The Grand Jaafari Mufti Sheikh Ahmad Qabalan addressed in a statement, "to everyone who wants to change Lebanon's moral identity." He stated: "Ethics are a necessary component, indeed an existential one, for Lebanon, including human ethics and the natural system that guarantees social ethics, because some deviant butchers want to destroy human structure and alter the natural order in favor of the worst kinds of human deviation, which is strongly rejected, and we will never accept it and it will not materialize in Lebanon. The dangerous part is that some judicial decisions are working to establish judicial protection for the worst ethical plague alongside promotional projects that pressure to undermine the spirit of Lebanon's natural ethics."
He continued: "Whatever happens, the issue of public ethics is not a trade of scrap or a sick game but rather an issue of identity and natural and human roots as substantial as the essence of human existence. The homosexual group is not rights activists; they are patients whose natural place is psychological and health clinics. Here, I say to feminist and male homosexual groups drowning in perversion: despite all the disasters that have befallen Lebanon, it will not become a haven for homosexuals, and the solution lies in psychiatric and health clinics, not in legalizing deviation and protecting it. Those who think Gilbert Baker is a symbol of their inclinations should go to San Francisco, as it is closer to them than Beirut. Those who insist on homosexuality should make Manhattan their homeland for their emotional and psychological madness; personal freedom, when it collides with fundamental natural laws, becomes an enemy to nature and humanity."
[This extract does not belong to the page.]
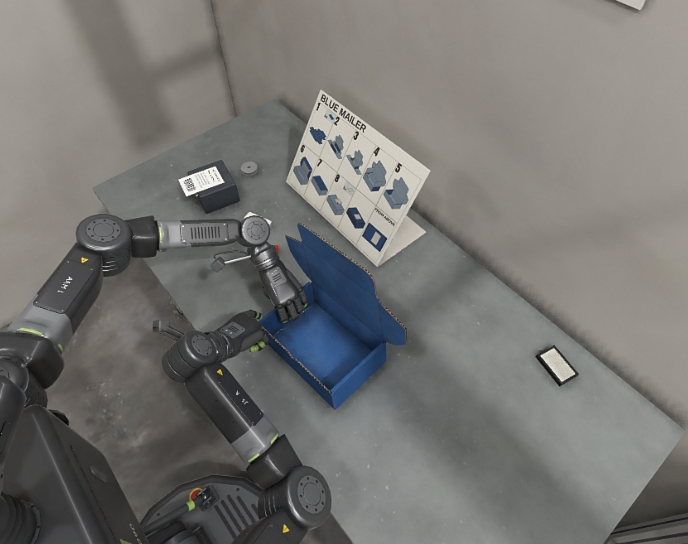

He added: "We will never accept changing the laws of nature and humanity in this country; the issue is one of identity, constitution, and eternal natural ethics, far away from the coffins of the pink triangle and the graves of the rainbow that reek of psychological destruction and emotional madness." Qabalan concluded: "Regarding civil marriage, I say: modernize your state and keep personal status matters away from political graves, and let us read together about the graves of civil marriage globally because the issue is one of humanity, creation, and formation, not a matter of fashion, advertising, and conflicting forces that write family laws with barroom alcohol."